AFRICA AND THE ATOMIC BOMB
On 13 February 1960, France detonated its first atomic bomb in the Algerian Sahara desert. The test, ordered by Charles De Gaulle, generated a cloud contaminated with caesium-137 and iodine-131, which was carried by the wind as far as western Sicily. In the midst of the Algerian War of Independence, France did not reveal what had happened and continued its experiments in the province of Adrar. From that 13 February until 1966, 16 more nuclear explosions were carried out in the Sahara desert, with devastating consequences for the local population, the surrounding environment and beyond. The first four nuclear tests conducted in the atmosphere at Reggane (a district located in the Tanezrouft plain, about 1,000 km from Algiers) were followed by 13 underground explosions at In-Ekker. The first atmospheric test, Gerboise Bleue, had a yield of about 70 kilotons, almost four times that of the Hiroshima bomb; the other three tests, named Gerboise Blanche, Rouge and Verte, marked France’s entry into the club of nuclear powers.
The French tests were not limited to the colonial period. Even after Algeria’s independence, the experiments continued under confidential agreements between Paris and the Algerian revolutionary provisional government, which in return obtained recognition of its sovereignty. Few documents remain of these experiments, but some studies indicate that the short- and long-term consequences included an increase in cancer, congenital malformations and other diseases linked to radiation exposure. After each atmospheric test, radioactive particles were dispersed southwards to sub-Saharan Africa or northwards towards the Mediterranean and Europe, depending on the winds.
The underground Beryl test on 1 May 1962 was particularly disastrous: the explosion caused a radioactive leak that also contaminated senior French officials present at the site, including members of the Ministerial Commission, some of whom died of leukaemia in the following years. French military personnel were also exposed to radiation, suffering serious health damage.

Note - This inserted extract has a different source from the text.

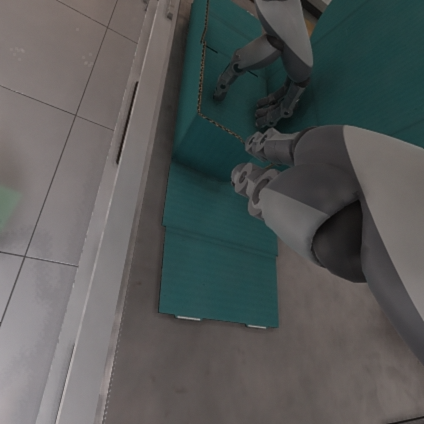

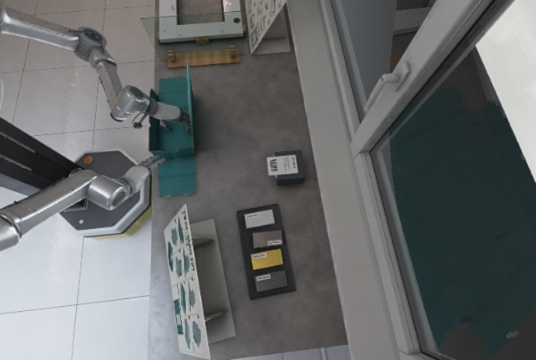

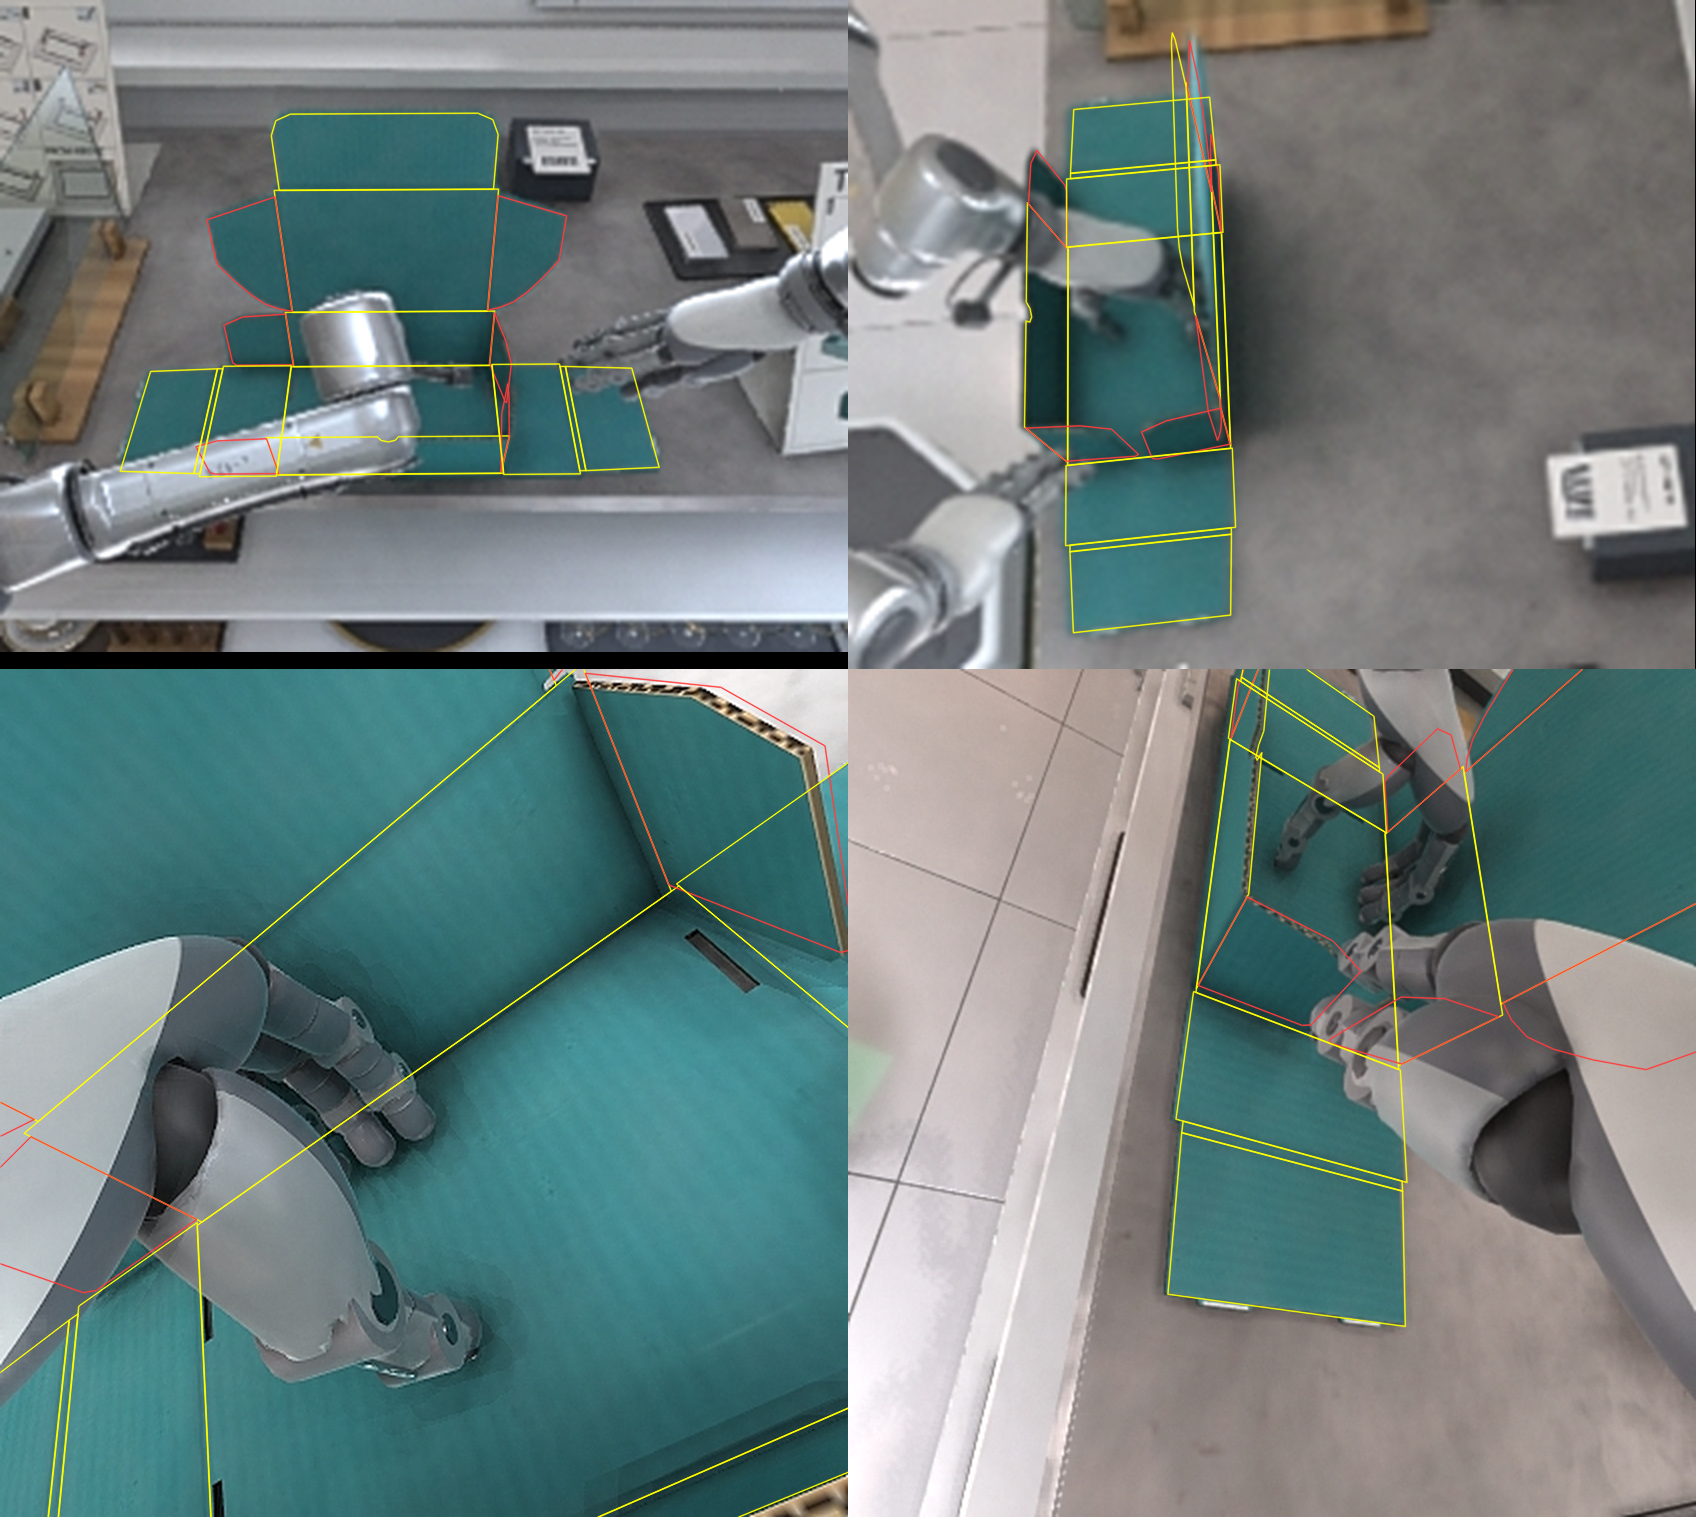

France never worried about the devastating effects that atomic bombs could have on local populations, who were never provided with places to shelter from radiation. There is no exact number of deaths or people suffering from radiation sickness, but in southern Algeria, doctors and NGOs continue to report the recurrence of suspicious diseases and ailments that were virtually unknown in these areas before radioactivity contaminated the desert sands. Thyroid, skin, lung and breast cancer, leukaemia and birth defects are now commonplace among Saharan families in these areas. Outside Algeria, Sahara sandstorms have carried tonnes of fine dust to Europe, much of which has been found to be contaminated with caesium-137, generated by the radioactive decay produced by those explosions. In western Sicily, contamination was detected several times between 1960 and 1966, and in the Canary Islands, the University of Tenerife detected radioactive decay products in Saharan sand carried by the winds. France has never carried out any clean-up of the explosion sites, to the extent that even today, staying in those places is considered highly risky. In 1966 and until 1996, France transferred its tests to the Mururoa and Fangataufa atolls in French Polynesia, where there were almost 200 explosions.
Fortunately, there is also a story that is very different from that of Algeria: that of the South African atomic bomb. This is a unique story because South Africa, after acquiring military nuclear capability, decided to backtrack and abandon the programme: a unique case in the world! The story begins in 1957, when South Africa sought cooperation with the United States and Great Britain for the transfer of nuclear technology in exchange for its large reserves (and sales) of uranium. In the mid-1960s, the first research reactor was built in Pelindaba, and in 1974 an agreement was signed (with France) for the construction of a production plant near Cape Town. At the same time, the race to build a nuclear arsenal began, fuelled by the lack of protection due to diplomatic isolation caused by the apartheid regime and fears linked to the civil war that broke out in Angola and Mozambique after Portugal’s withdrawal and the intervention of Cuban troops supported by the Soviet Union. It was the Soviet Union that reported the presence of a test site in the Kalahari Desert in 1977. In 1978, South African President Vorster decided to acquire an arsenal of six nuclear weapons by the mid-1980s as a deterrent. But in 1982, militants from the African National Congress (the opposition party to the apartheid regime) carried out an attack on a nuclear facility near Cape Town, creating a sense of danger on the home front. Meanwhile, Cold War tensions eased: the Cubans withdrew from Angola and South Africa withdrew from Namibia, which gained independence.
These changes rendered the decision to acquire a nuclear arsenal, which had never been openly declared, meaningless. In 1989, the new president, De Klerk, proceeded with the dismantling of the nuclear deterrent (which was completed by 1991 with the destruction of fissile material and weapons) and signed the Nuclear Non-Proliferation Treaty. The history of nuclear power in South Africa is unparalleled to this day. Although some believe that the decision to “roll back” was taken for racial reasons – i.e. dictated by the fear of a government composed of the African population possessing nuclear weapons – the South African case remains an unparalleled example of virtue.